My first reaction was that it's an hallucination. Maybe a reflection? I had no warning from the radar alarm or the VHF. I was not expecting to see a ship for days, as I had passed the Recife-Bishop Rock shipping lane days ago and am miles from the NY-Capetown shipping lane. Nor did I hear the approaching engines as the hatch was closed.
As I got on deck, all I could see was the stern of a large old rust bucket cargo ship moving away, leaving the boat rolling from side to side in the wake. I got on the VHF radio and as it turned out, the crew was from China and they barely spoke any English.

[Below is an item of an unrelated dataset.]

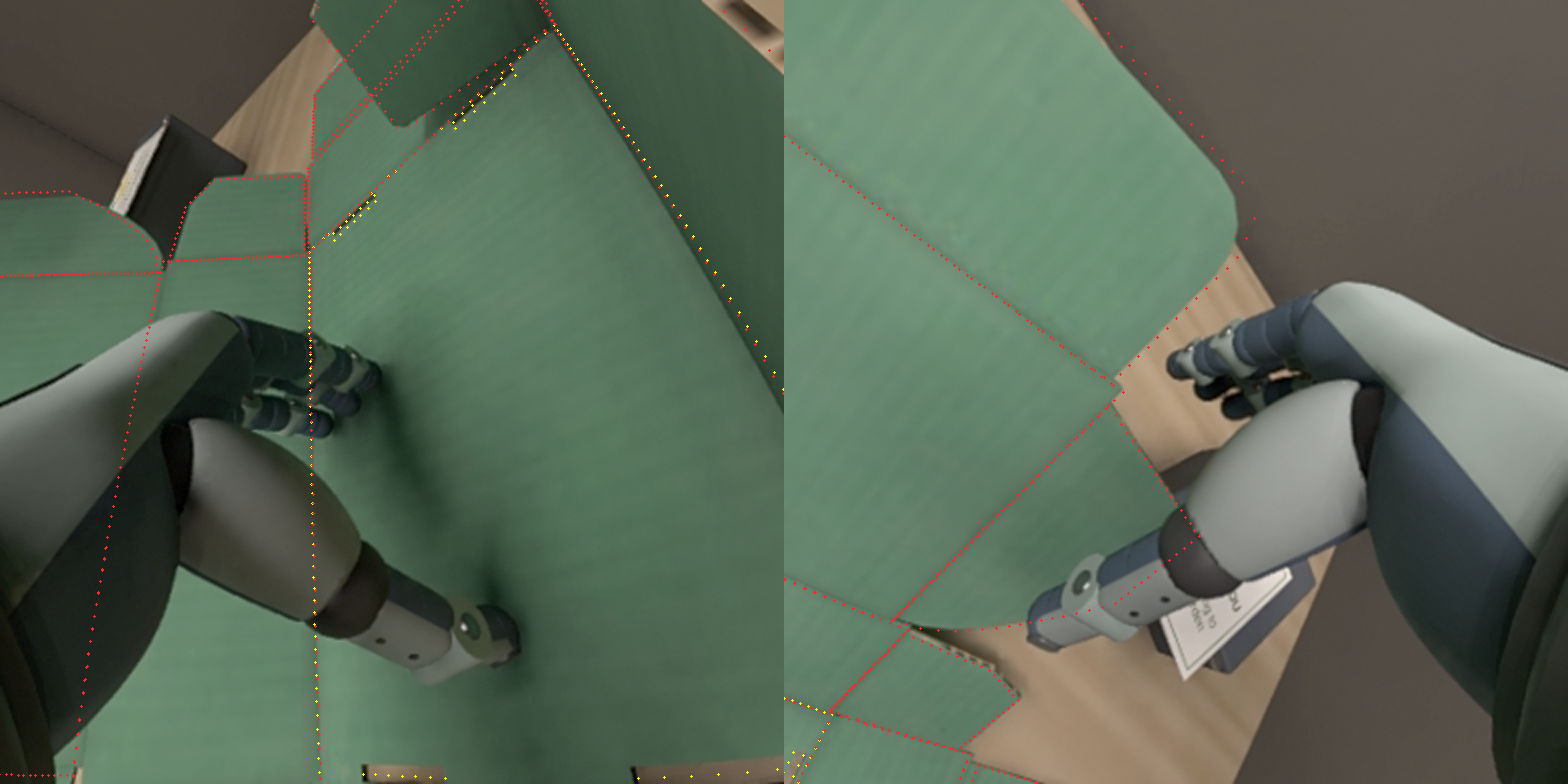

I managed to gather that their excuse for not seeing me was something to do with their radar being switched off.
They probably wondered what I was doing in the middle of the Atlantic.

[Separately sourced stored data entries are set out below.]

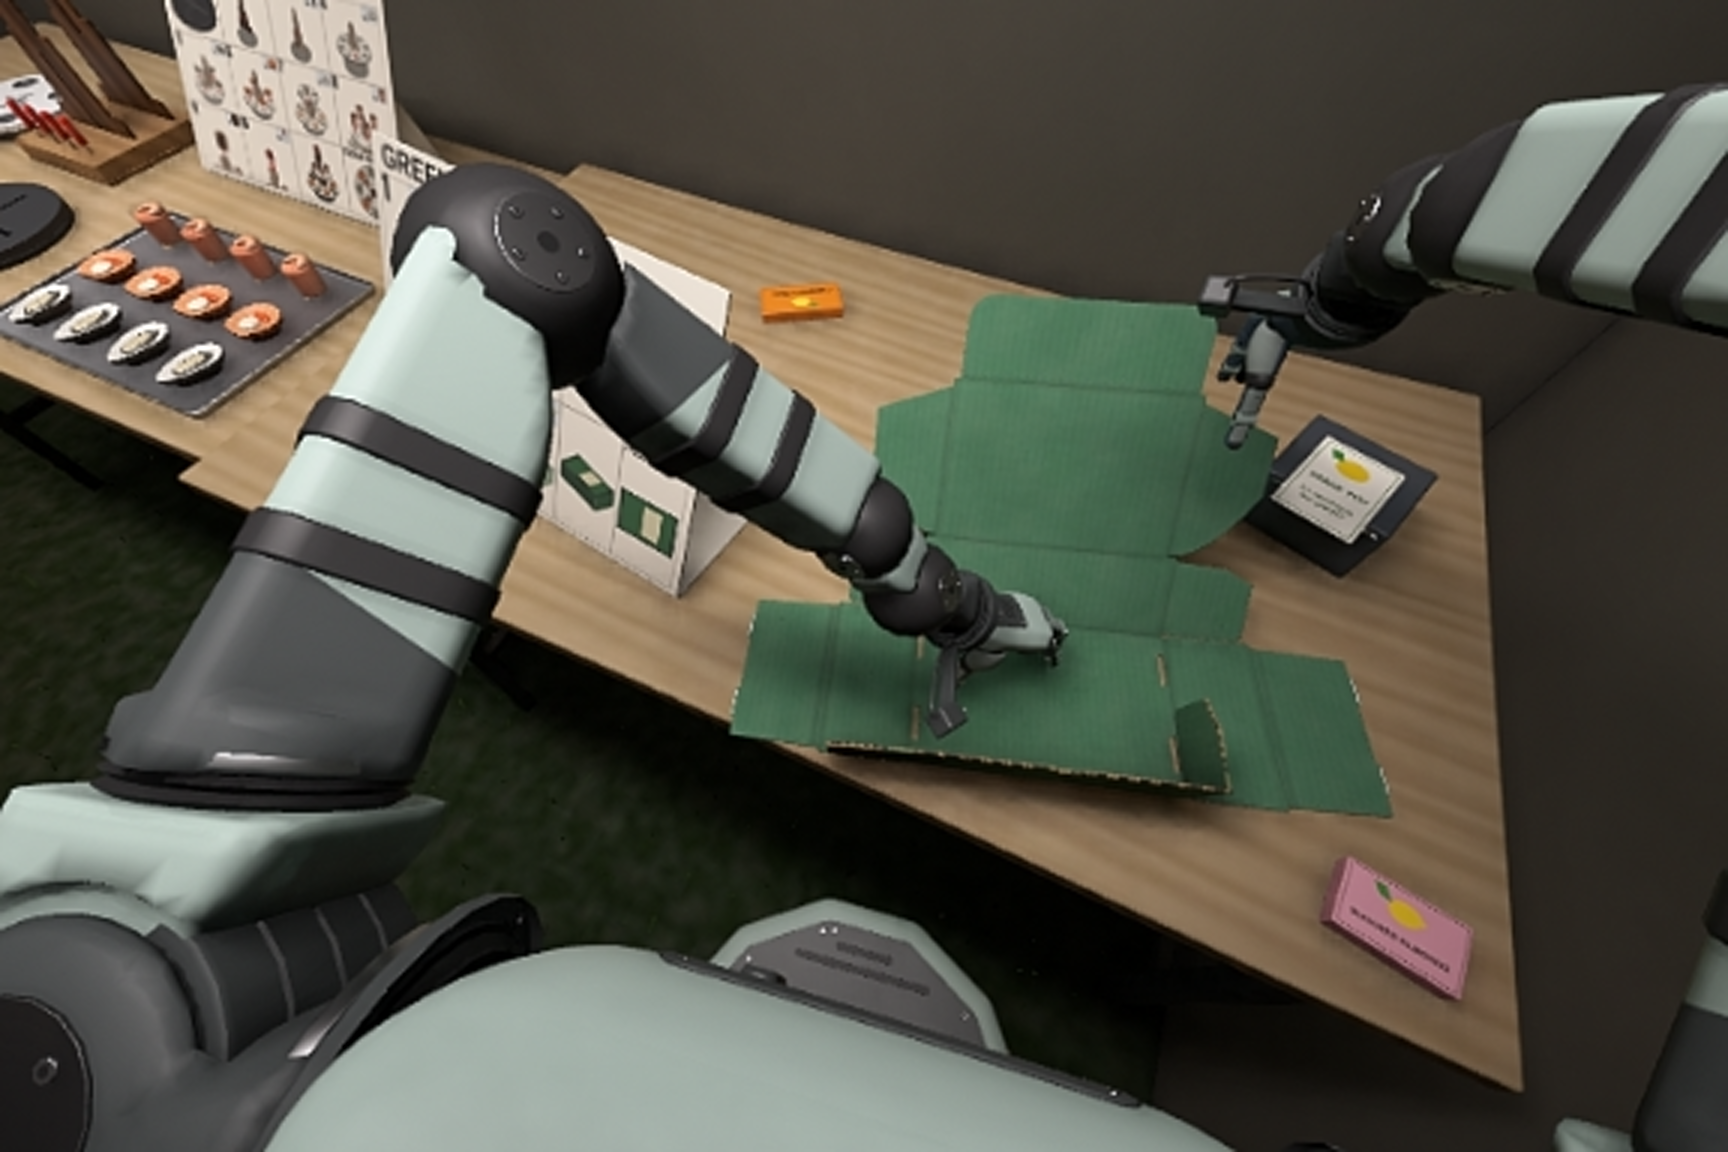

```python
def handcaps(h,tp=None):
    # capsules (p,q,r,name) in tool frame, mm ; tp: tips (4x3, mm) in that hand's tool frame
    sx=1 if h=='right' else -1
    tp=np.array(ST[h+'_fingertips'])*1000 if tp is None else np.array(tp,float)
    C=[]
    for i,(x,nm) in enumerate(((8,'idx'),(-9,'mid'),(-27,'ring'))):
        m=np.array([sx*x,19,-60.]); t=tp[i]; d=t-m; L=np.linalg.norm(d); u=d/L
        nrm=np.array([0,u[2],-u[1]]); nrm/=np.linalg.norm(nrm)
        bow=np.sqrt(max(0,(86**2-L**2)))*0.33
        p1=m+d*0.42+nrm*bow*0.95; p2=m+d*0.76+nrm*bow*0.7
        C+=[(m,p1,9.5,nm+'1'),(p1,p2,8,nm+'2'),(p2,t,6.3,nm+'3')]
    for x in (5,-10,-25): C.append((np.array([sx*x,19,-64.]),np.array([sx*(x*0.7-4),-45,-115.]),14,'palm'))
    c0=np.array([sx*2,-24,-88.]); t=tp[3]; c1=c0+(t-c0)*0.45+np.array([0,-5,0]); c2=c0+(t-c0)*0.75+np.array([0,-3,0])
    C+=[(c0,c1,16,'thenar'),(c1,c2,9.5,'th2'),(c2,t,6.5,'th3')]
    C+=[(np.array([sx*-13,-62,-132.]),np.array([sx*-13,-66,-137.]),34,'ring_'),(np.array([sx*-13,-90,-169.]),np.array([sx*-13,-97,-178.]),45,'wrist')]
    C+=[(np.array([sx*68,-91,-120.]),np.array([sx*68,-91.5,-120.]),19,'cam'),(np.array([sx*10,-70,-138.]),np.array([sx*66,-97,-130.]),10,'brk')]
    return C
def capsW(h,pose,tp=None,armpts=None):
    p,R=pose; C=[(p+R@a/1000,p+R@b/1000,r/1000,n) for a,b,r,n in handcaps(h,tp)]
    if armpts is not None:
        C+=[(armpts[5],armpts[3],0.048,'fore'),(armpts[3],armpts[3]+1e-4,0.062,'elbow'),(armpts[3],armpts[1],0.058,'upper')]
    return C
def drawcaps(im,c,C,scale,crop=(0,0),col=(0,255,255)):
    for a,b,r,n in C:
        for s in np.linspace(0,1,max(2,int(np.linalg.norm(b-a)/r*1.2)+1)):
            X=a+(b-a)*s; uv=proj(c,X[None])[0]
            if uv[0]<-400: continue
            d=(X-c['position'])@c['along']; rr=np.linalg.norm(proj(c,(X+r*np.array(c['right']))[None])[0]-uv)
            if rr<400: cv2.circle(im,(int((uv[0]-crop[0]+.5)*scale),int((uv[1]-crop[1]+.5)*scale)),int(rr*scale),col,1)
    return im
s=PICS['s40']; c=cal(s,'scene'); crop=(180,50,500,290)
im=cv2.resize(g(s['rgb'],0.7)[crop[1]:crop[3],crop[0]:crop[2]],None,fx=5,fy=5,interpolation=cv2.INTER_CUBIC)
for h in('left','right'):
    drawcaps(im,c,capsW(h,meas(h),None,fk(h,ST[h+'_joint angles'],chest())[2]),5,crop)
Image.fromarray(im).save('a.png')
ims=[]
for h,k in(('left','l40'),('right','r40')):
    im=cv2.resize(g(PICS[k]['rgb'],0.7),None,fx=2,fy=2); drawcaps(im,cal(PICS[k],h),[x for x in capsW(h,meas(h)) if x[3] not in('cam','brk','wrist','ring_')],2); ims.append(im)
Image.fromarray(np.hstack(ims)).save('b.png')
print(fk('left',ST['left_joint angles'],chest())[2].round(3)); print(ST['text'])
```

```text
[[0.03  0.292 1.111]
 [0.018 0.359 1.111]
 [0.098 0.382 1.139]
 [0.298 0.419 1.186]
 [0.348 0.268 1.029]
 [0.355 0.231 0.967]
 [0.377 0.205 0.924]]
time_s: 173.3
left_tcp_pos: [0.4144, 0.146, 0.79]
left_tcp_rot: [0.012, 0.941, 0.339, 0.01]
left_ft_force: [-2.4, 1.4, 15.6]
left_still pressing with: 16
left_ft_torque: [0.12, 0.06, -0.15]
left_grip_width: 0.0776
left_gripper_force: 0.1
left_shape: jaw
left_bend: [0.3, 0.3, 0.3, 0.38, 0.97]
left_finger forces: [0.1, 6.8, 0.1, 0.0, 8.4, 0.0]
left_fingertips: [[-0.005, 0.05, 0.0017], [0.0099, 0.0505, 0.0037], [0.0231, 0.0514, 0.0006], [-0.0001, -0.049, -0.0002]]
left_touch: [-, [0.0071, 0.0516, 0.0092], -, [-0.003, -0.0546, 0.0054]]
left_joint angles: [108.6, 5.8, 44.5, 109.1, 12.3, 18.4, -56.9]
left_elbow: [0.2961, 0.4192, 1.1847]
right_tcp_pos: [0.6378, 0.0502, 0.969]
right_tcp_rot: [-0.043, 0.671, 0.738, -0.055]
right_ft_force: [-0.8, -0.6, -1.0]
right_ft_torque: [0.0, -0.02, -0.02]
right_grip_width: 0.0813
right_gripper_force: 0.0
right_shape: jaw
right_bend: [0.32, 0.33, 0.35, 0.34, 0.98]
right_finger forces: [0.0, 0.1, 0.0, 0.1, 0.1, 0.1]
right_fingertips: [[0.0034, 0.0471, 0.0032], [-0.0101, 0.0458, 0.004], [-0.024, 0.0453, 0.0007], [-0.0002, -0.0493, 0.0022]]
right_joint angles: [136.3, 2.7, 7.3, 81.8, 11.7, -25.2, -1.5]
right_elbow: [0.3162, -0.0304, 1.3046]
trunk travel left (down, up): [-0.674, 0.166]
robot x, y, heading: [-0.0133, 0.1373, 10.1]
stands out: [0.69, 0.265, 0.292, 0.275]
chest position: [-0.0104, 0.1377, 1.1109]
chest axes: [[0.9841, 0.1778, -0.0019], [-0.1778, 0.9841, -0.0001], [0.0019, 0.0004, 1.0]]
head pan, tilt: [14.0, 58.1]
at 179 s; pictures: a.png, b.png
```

I was just about to ask them (the Chinese crew) the same thing.
They were reluctant to tell me any more details about their port or destination or cargo, but from their bearing I gathered there were going on an unmarked route, possibly Brazil.
After a fair barrage of expletives from me, they sort of apologized and disappeared over the horizon after about 15 minutes, leaving me a bit shaken up for the rest of the day.
If they had radar and yet not seen me, I would STILL have been able to make sure that they were aware of my presence in the vicinity either on VHF or using flares.
Dealing with ships without a radar poses a different set of problems and is quite disturbing.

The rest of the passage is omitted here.